April 14, 2008 12:50 PM

williamyard said:

Speaking of "bitter," do you think the quarter of a million Bosnians who waited for Godot--er, Bubba--to intervene in their country are "bitter" because Hillary still hadn't finished fucking up health care?

Are they "bitter"? Oh, wait: they're "dead." Never mind.

April 14, 2008 1:01 PM

Maksutov66 said:

If Clinton supporters found Obama to be as irrestible as the media does, they wouldn't be supporting her in the first place  I personally think he's an arrogant jerk with no qualifications.  There's no law that says I or anybody else has to vote for him.  He might want to keep on making his case without all the condescension.  He could use the practice.  Right now he's looking like a gaffe-prone amateur and big-time loser.

April 14, 2008 3:14 PM

blackton said:

williamyard, OUCH!

April 14, 2008 5:53 PM

blackton said:

Maksutov66, fine. Vote for McCain in November. I don't care. In two months Hillary will go back to one of her palaces and Obama will either win or lose in November. Them is the breaks. Deal with it, but spare me your whining.

April 14, 2008 6:01 PM

teplukhin2you said:

Perkowitz - to your q, this is the only place I feel comfortable posting, mainly because the comments here are of an exceptionally high caliber and because we can disagree civilly, with a lot less tribal snark than is found at even the best political forums.

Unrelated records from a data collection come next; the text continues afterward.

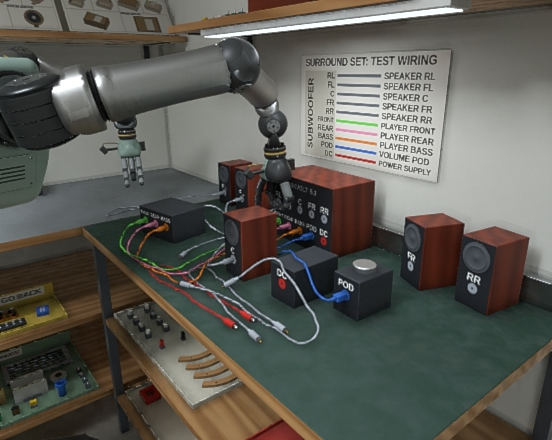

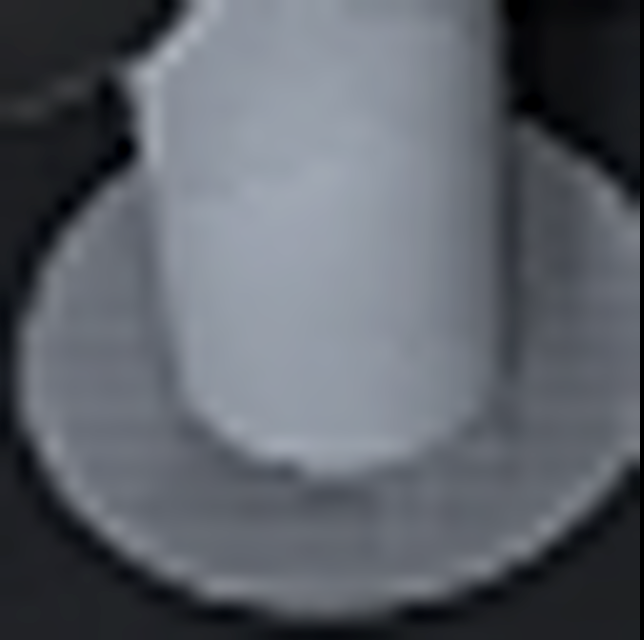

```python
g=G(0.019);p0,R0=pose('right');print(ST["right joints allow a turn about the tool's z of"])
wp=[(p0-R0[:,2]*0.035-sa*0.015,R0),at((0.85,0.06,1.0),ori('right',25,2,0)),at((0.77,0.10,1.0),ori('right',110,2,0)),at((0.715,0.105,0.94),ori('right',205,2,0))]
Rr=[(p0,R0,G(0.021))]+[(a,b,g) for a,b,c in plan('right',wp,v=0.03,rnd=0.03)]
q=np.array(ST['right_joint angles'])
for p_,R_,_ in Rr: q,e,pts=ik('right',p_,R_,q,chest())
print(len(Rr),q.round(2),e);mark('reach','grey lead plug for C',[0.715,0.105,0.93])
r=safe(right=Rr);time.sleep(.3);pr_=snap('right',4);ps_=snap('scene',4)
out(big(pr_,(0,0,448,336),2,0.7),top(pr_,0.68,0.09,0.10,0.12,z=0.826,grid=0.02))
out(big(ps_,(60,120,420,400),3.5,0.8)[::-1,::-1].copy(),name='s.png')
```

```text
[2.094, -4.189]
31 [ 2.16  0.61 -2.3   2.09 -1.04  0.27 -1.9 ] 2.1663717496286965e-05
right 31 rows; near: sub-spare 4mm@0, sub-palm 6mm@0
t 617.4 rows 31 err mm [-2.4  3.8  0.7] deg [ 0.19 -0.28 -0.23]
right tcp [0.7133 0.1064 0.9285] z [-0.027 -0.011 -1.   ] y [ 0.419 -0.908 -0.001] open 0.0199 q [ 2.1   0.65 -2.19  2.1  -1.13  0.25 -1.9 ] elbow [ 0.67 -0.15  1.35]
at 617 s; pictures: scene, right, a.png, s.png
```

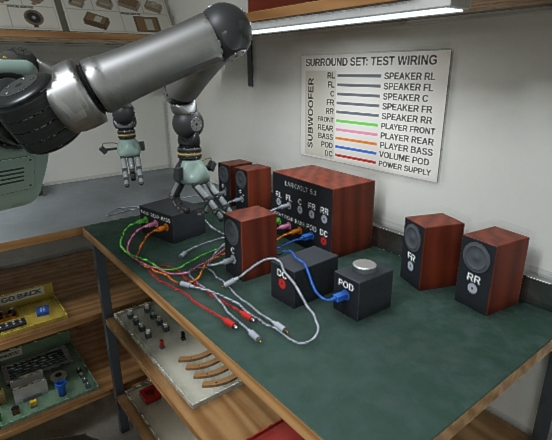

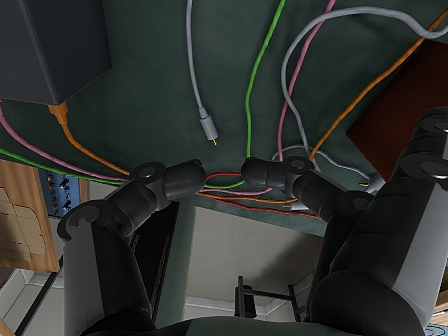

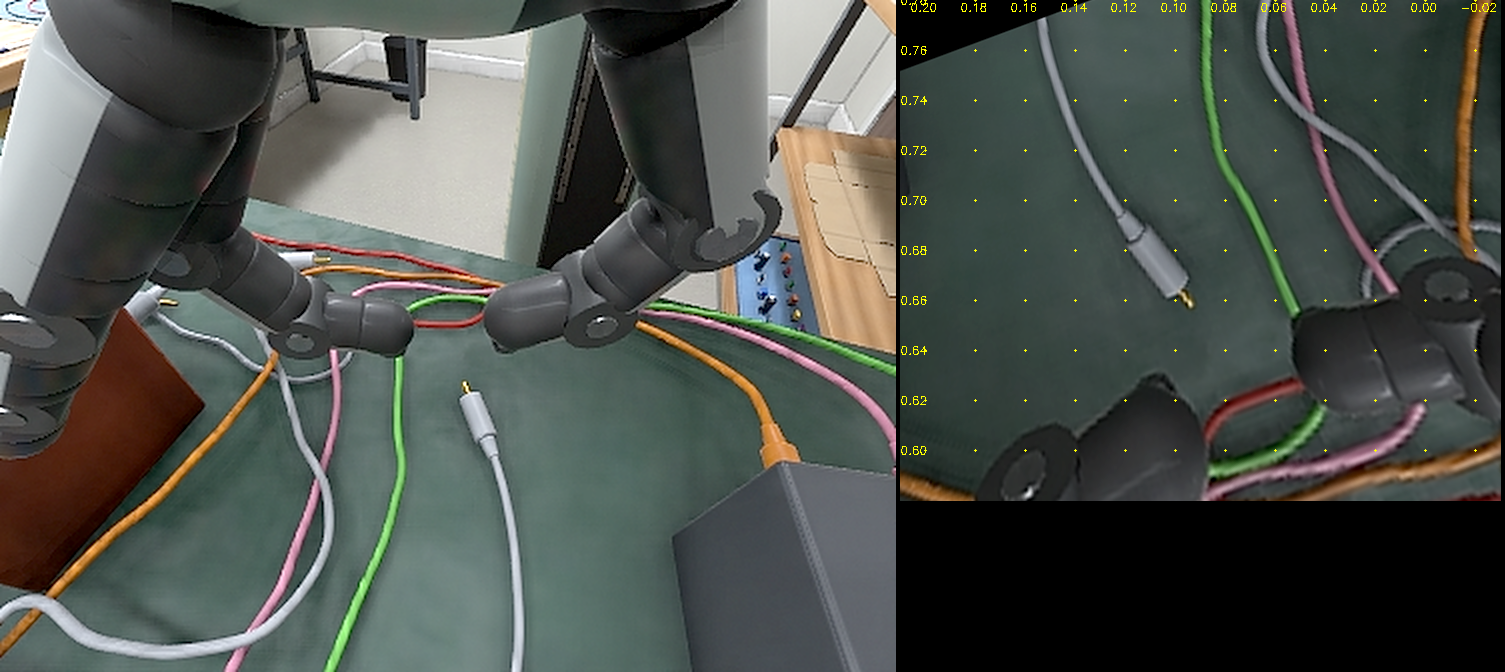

Actually, in my more self-regarding moments I entertaint he hope that I may influence a few minds on these boards, including some that may influence other minds in a position to influence the influencers of the candidates. So often I'll post something 3 or 4 times on different threads in the hope that one of these stray seeds may actually germinate, become a TNR Meme, and from there sprout into something that can live on its own.  

More specifically, I have an ingrained hostility to bullsh*t of most forms, along with a belief that our national debate is corroded by BS. I have long believed that Obama dishes out much more BS than his supporters care to admit, and that his glibness masks a fundamental weakness, as a candidate and as a political leader, that will leave him vulnerable to the GOP in the fall as well as render him ineffective should he gain the White House.

Just my view, and it's probably cost me more than a few (online) friendships thus far, but c'est la vie.